There are also unique regulatory regimes for other industries that could provide a model for software tort liability. Operators of nuclear reactors, for instance, are required by the Price-Anderson Act to purchase the maximum available insurance coverage for nuclear incidents and to not contest fault in any tort suit following an incident. In exchange, the federal government agrees to indemnify reactor operators for any court-awarded damages above the maximum insurance payout (plus a “retrospective premium” assessed equally against all nuclear licensees following an incident at any particular reactor). Like software, the nuclear industry carries major risks of correlated, cascading, and concentrated risk, and also like software, it is unlikely that insurance markets can fully cover the risk of major incidents. But software is also a far more heterogeneous industry than nuclear power. Assessing retrospective premiums across the industry would be nearly impossible to implement, while providing a federal backstop for all liabilities above the maximum insurance payout without a retrospective premium would be enormously expensive.

Finally, rather than seeking to eliminate the possibility of class actions, there are ways that a liability regime could harness them. Return to the intuitive idea that developers shouldn’t have to pay more than some set percentage of their annual revenues as a result of a single flaw in their code. Where there is a limited fund of money available to pay for a large amount of potential liability, plaintiffs can sometimes seek a “mandatory” class action under Rule 23(b)(1)(B). Certifying a class under this provision allows a court to resolve claims by determining how the limited fund will be distributed to everyone with a claim against the defendant. This contrasts with the Rule 23(b)(3) class—which to date has been the norm in data breach litigation—where there is no upper limit on how much a company can be forced to pay, and where impacted users who have particularly large injuries can always opt out and bring a separate lawsuit.

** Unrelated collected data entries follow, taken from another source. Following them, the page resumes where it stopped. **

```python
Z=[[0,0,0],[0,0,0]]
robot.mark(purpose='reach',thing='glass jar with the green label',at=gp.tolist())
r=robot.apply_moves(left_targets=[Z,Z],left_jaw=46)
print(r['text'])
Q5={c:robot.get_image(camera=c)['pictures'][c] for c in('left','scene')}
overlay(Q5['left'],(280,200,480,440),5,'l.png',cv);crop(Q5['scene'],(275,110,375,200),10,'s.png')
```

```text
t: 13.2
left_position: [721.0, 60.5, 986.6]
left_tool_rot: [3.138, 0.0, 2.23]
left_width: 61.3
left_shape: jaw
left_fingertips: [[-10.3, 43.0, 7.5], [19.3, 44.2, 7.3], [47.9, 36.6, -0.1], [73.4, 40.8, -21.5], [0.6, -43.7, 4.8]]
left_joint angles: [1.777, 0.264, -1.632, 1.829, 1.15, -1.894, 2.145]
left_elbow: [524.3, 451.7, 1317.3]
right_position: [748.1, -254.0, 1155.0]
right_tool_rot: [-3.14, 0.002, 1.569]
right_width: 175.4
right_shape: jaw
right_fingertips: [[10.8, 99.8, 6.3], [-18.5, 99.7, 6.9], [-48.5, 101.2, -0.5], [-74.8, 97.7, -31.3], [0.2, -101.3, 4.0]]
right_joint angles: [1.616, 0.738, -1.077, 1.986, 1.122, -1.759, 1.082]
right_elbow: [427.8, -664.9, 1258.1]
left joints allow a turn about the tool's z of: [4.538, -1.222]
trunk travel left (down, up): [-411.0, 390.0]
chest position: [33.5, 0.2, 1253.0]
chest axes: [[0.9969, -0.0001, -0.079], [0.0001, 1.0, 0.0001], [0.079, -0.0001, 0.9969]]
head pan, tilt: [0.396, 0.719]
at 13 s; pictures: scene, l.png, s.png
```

A federal liability regime could affirmatively channel software disputes into the 23(b)(1)(B) class. It could do this by allowing a defendant to convert any lawsuit against it based on a software flaw into a 23(b)(1)(B) class, where the “limited fund” to be distributed would be some set percentage of the defendant’s annual profits. Defendants would not do this unless the aggregate harms they caused to others exceeded that cap; if the cap was sufficiently high, this would be a rarely invoked move, but one that would eliminate the possibility of a bankrupting judgment. And upon converting a lawsuit into a class action, courts acquire far more power to supervise the process and ensure that all impacted parties—whether large businesses that lost millions of dollars or everyday consumers reeling from an identity theft—are fairly represented.

***

Errors are inevitable. In the software context, a badly designed liability regime could make them existential. The combination of hard-to-predict risk, class action aggregation, and concentrated markets makes potential judgment sizes astronomical. The primary solution offered by proponents of software liability so far has been to suggest that companies following secure practices should be entitled to a statutory safe harbor from liability. But unless every company always complies with the safe harbor all the time—a sure sign that the safe harbor requirements are too weak to meaningfully improve outcomes—a liability regime should also be concerned about what happens after a liability finding. Addressing this requires more attention to be paid to the procedural mechanisms that might be used to channel claims, limit liability, or distribute damages. 


Micah Musser is a current law student at the NYU School of Law. From 2020–2023, he was a Research Analyst at the Center for Security and Emerging Technology (CSET), where he worked on the CyberAI Project.